The present study is the first to report the Tp-e interval and the Tp-e/QT rate. Studies performed to date have demonstrated increased rates of Tp-e interval and Tp-e/QT in autoimmune diseases, including rheumatoid arthritis, systemic lupus erythematosus, and ankylosing spondylitis, exhibiting an intense systemic inflammation response. In addition, this increase was detected to be correlated with inflammatory parameters [35-37]. Some authors underlined the fact that this electrical abnormality could be a predictor of potential cardiac arrhythmias and cause predisposition. While the exact mechanism of the increase in the Tp-e interval and Tp-e/QT in patients with psoriasis vulgaris is not clearly established, we believe that the chronic inflammation process occurring in this disorder contributes to the ventricular repolarization heterogeneity. As a matter of fact, we found a significant correlation between the Tp-e time and the Tp-e/QT rate, and the hs-CRP level and the PASI score in patients with psoriasis vulgaris.

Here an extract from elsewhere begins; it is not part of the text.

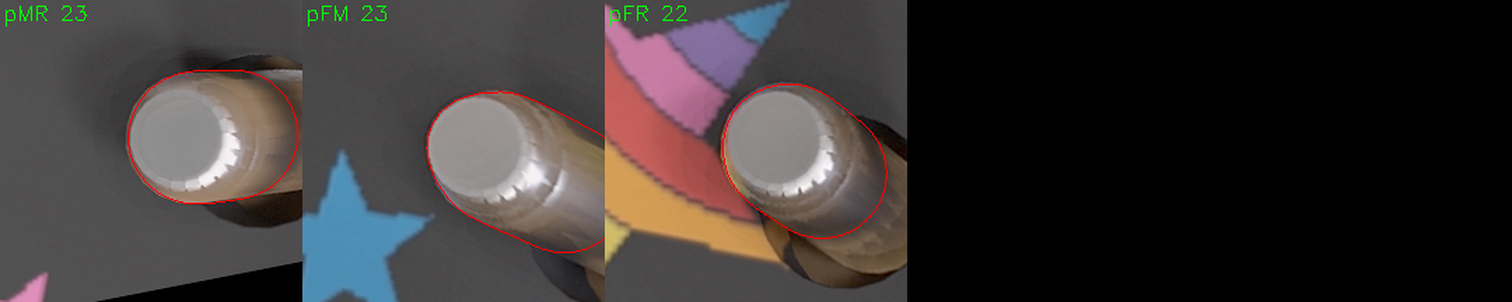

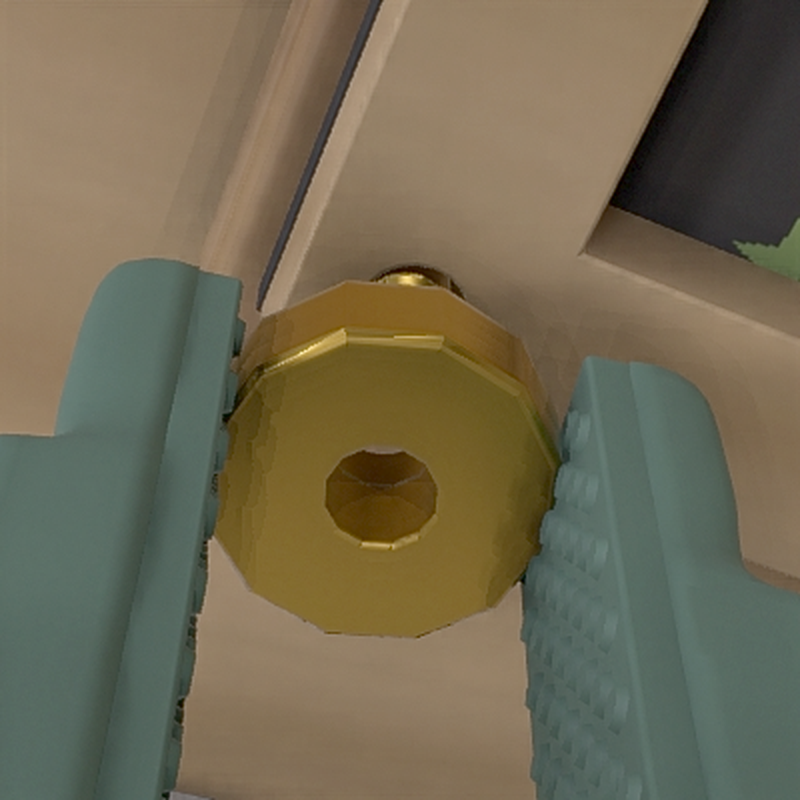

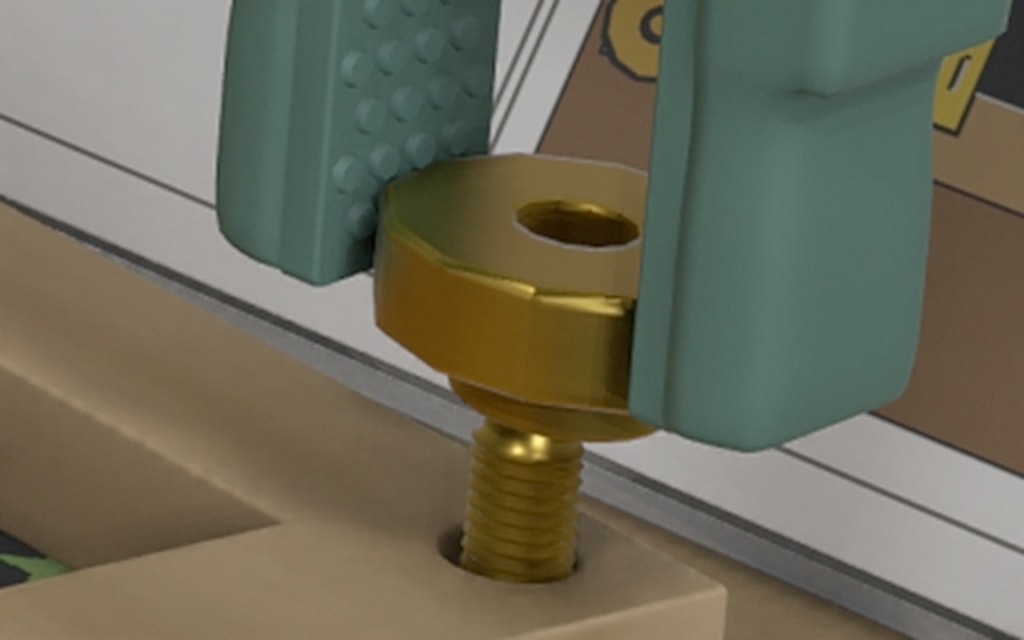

We did not assess the association between the ventricular arrhythmias and the Tp-e interval and Tp-e/QT ratio. Also, the study population could not be followed up prospectively for ventricular arrhythmic episodes. Thus, long-term follow-up and large-scale prospective studies are needed to determine the arrhythmogenic risk and sudden cardiac death (SCD) prediction value of prolonged Tp-e interval and increased Tp-e/QT ratio in psoriasis vulgaris patients. Finally, manual measurements of QT and Tp-e intervals on a paper-printed electrocardiogram is a potential limitation, and the patients being only Turkish in ethnicity, the collection of data from two centers and the absence of information related to the socioeconomic status of the patients might constitute an impediment in the adjustment of our results to the general population.

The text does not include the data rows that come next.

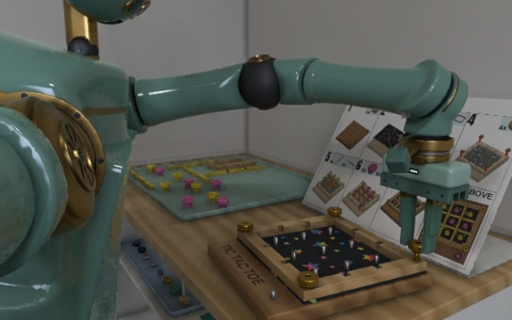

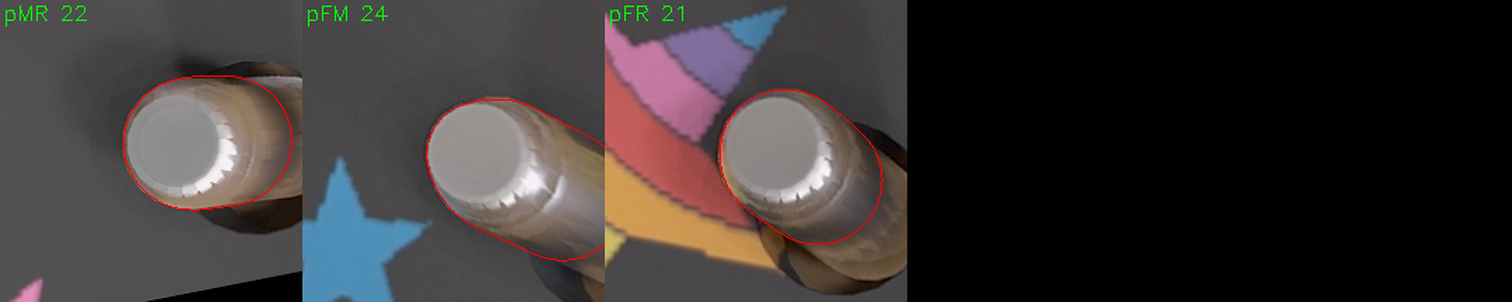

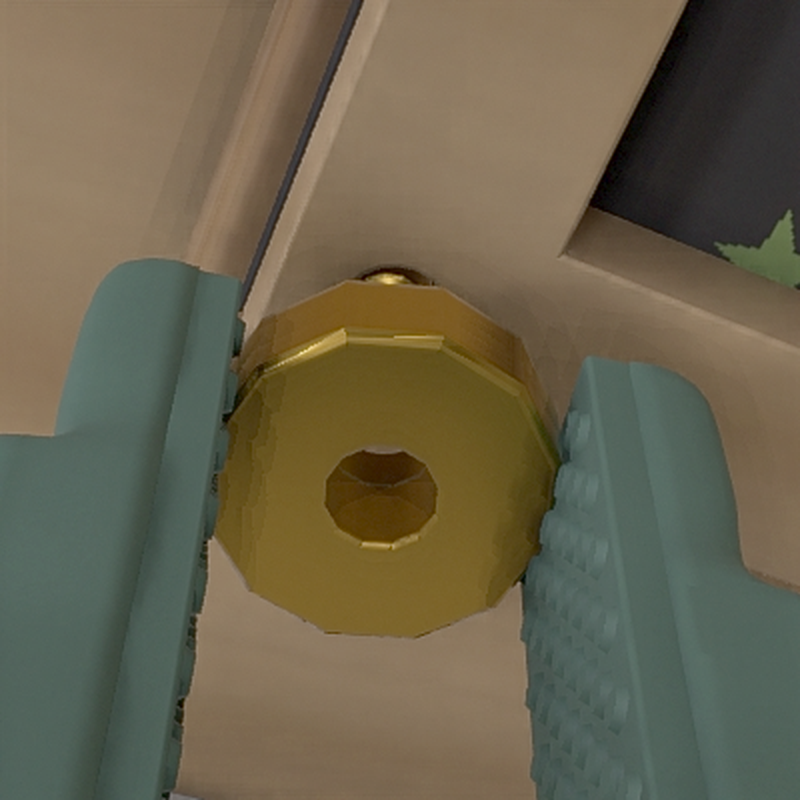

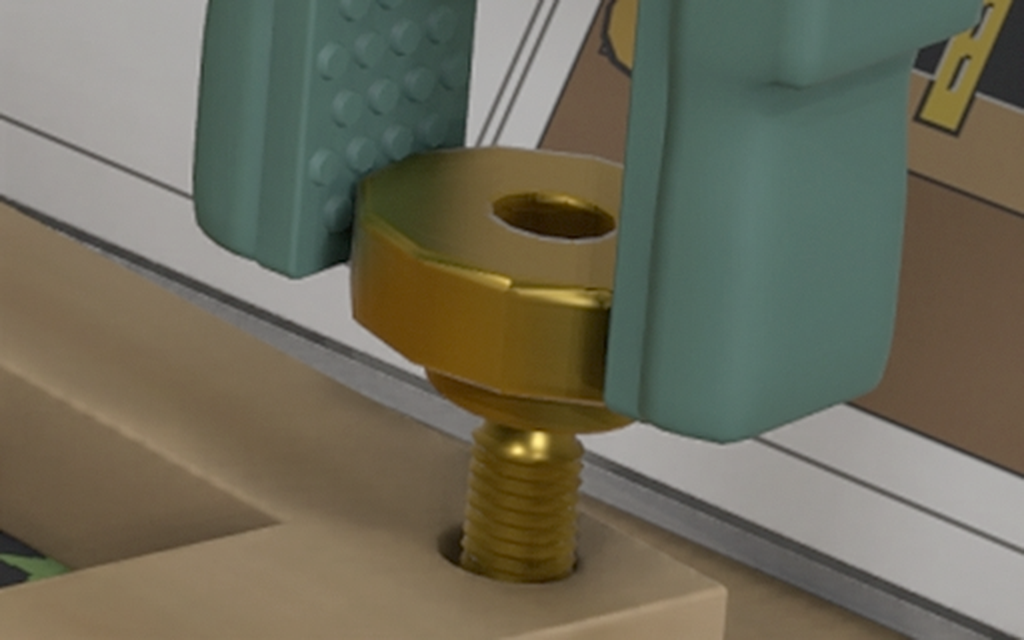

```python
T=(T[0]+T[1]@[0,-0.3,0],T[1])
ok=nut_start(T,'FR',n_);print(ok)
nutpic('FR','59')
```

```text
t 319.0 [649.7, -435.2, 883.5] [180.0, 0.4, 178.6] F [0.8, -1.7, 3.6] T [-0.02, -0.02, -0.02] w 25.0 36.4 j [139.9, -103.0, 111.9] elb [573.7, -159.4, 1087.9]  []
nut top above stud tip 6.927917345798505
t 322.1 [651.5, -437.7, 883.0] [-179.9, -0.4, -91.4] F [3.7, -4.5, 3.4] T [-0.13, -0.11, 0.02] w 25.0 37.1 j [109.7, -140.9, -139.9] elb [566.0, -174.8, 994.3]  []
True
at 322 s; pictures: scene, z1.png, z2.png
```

In conclusion, we detected a significant increase in the Tp-e interval and the Tp-e/QT rate in patients with psoriasis vulgaris. Additionally, the ventricular repolarization indices were observed to be associated with inflammation and the severity of the disease. In conclusion, the Tp-e interval and the Tp-e/QT rate could be considered as significant predictors of potential ventricular arrhythmia in patients with psoriasis vulgaris.